Dongeng turun-temurun terdengar lagi di teras rumah kayu jati itu.

“Besok nenek ulang tahun, ya?” kata Mustika ketika Rumi usai mendongeng.

“Masa?”

“Iya, Nek. Kakek yang bilang. Nenek minta hadiah apa? Nanti Tika belikan, deh.”

“Mm, apa ya? Bagaimana kalau buku cerita rakyat?”

“Baiklah. Besok pagi Tika dan kakek akan ke kota.”

“Pakai uang siapa?”

“Uang kakek.”

Rumi terkekeh.

Harun, suami Rumi, menetap di rumah kayu jati itu setelah permohonan mutasinya dikabulkan. Usai salat subuh, Harun dan Mustika berangkat ke Pekalongan naik bus. Mereka membeli beberapa buku cerita rakyat untuk kado ulang tahun Rumi. Menjelang asar mereka telah pulang.

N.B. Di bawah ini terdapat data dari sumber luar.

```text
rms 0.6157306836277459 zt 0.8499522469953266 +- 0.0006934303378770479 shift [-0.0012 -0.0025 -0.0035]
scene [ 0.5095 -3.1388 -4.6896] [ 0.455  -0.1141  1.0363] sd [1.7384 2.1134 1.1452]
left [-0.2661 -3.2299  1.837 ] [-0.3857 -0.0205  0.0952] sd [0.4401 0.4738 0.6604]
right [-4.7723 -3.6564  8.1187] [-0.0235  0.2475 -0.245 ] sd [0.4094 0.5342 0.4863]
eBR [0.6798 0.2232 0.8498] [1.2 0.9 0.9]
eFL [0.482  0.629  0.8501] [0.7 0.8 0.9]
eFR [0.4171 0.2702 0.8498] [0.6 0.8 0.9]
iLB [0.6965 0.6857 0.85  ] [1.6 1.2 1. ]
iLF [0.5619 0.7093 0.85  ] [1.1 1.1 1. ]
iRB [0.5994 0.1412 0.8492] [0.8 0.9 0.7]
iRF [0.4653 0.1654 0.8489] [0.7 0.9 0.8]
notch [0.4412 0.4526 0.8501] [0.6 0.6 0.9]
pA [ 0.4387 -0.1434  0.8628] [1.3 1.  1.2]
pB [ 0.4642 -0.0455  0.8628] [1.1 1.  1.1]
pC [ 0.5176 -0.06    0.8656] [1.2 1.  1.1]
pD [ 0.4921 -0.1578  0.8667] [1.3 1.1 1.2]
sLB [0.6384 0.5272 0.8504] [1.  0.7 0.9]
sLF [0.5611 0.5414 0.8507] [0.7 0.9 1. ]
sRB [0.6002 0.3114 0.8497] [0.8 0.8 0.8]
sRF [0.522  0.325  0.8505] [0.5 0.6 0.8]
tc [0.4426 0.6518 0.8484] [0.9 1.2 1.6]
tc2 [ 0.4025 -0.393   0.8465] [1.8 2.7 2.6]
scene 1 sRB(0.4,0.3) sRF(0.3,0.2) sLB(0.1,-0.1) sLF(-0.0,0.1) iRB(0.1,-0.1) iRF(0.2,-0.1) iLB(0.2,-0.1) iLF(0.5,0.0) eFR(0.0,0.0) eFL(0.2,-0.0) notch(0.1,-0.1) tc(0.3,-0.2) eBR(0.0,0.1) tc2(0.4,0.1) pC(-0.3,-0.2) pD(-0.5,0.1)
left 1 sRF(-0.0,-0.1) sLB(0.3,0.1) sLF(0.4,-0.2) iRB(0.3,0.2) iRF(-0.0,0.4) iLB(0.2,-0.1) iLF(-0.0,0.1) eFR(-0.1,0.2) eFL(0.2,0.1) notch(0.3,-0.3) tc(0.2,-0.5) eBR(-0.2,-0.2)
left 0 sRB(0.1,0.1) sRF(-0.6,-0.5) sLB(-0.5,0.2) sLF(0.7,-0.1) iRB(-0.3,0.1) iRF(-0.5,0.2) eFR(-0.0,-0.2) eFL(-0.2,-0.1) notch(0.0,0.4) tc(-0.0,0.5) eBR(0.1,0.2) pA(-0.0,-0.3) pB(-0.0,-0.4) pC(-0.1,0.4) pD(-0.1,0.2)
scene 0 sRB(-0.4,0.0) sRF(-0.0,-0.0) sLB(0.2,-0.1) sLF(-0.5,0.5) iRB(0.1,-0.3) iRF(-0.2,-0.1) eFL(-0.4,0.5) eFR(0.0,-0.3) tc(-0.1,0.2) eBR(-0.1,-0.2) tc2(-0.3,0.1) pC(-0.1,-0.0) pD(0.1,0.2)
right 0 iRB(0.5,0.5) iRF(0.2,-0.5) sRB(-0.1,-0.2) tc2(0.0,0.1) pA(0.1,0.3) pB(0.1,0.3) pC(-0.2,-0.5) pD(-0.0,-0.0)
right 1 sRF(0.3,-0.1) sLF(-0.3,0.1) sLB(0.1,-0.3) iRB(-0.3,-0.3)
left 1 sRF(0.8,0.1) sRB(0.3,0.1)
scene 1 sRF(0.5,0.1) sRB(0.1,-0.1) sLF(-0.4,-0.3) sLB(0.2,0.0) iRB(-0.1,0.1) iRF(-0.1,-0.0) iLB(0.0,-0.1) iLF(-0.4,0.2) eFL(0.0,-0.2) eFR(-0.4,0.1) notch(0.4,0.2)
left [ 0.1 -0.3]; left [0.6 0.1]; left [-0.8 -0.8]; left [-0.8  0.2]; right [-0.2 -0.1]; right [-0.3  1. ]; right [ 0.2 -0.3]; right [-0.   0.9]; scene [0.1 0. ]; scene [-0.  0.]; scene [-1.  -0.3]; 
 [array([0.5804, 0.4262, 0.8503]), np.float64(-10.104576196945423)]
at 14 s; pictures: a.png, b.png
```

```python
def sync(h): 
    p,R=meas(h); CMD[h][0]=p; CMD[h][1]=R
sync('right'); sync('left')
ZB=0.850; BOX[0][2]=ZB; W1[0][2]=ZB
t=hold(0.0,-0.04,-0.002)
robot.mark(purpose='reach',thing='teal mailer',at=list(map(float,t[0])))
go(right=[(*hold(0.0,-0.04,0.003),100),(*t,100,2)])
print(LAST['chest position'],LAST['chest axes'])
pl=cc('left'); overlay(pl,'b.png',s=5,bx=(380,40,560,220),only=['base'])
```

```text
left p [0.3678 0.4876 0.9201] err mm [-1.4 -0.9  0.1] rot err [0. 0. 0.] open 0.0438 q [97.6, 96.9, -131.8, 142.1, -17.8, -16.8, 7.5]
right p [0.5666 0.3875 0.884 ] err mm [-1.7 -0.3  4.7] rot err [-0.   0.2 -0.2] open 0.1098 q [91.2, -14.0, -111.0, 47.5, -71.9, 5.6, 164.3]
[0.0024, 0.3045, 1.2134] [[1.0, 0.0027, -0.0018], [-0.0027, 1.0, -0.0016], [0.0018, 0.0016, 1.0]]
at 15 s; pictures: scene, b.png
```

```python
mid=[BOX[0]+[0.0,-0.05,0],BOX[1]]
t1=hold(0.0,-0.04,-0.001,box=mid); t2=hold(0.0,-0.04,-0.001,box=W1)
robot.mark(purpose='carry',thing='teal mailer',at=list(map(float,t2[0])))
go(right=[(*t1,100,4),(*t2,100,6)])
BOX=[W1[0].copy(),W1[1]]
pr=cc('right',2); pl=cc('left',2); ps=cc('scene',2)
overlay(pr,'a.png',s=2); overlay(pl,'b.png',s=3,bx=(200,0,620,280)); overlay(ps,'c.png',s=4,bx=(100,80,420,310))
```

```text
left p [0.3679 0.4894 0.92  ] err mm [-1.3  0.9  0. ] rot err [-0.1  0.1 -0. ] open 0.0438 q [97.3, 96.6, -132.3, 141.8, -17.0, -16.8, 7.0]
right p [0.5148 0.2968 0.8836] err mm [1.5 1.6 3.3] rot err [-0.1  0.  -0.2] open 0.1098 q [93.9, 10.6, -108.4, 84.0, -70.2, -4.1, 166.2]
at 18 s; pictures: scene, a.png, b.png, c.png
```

“Nenek, Tika pulang,” seru Mustika dari halaman.

Harun menyilangkan jari di bibir.

“Sstt, Nenek tidur,” bisiknya. “Hati-hati. Bangunkan pelan-pelan.”

Mustika mengangguk dan tersenyum. Ia menyentuh tangan Rumi, menepuk-nepuk pelan. Tak ada reaksi.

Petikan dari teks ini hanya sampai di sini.